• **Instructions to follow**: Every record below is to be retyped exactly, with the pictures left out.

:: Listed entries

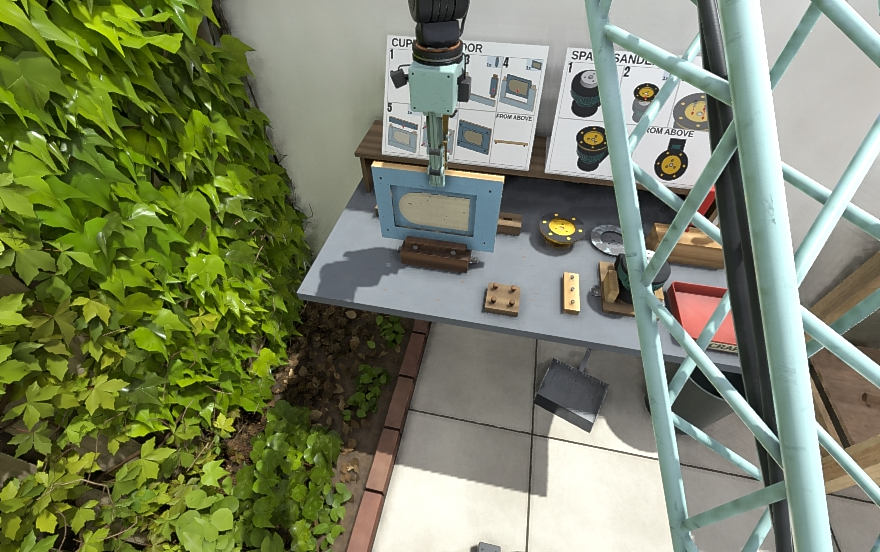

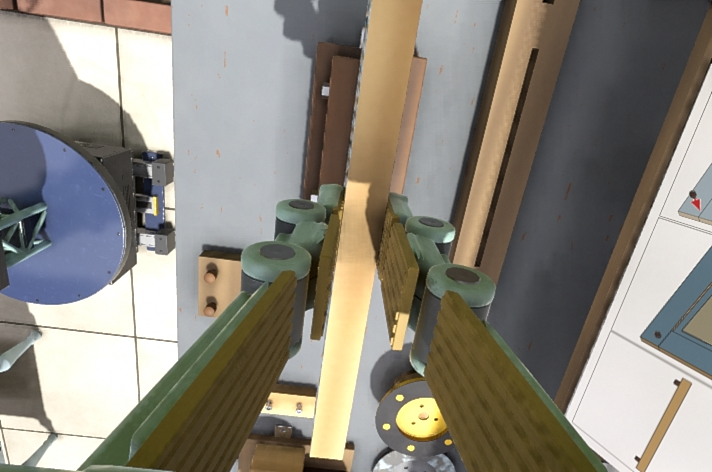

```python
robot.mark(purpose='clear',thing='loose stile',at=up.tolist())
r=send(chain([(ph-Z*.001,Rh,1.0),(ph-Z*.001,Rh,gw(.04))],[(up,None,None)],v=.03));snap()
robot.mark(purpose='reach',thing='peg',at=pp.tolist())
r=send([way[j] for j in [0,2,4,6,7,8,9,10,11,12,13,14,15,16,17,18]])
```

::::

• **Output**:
```python
robot.mark(purpose='clear',thing='loose stile',at=up.tolist())
r=send(chain([(ph-Z*.001,Rh,1.0),(ph-Z*.001,Rh,gw(.04))],[(up,None,None)],v=.03));snap()
robot.mark(purpose='reach',thing='peg',at=pp.tolist())
r=send([way[j] for j in [0,2,4,6,7,8,9,10,11,12,13,14,15,16,17,18]])
```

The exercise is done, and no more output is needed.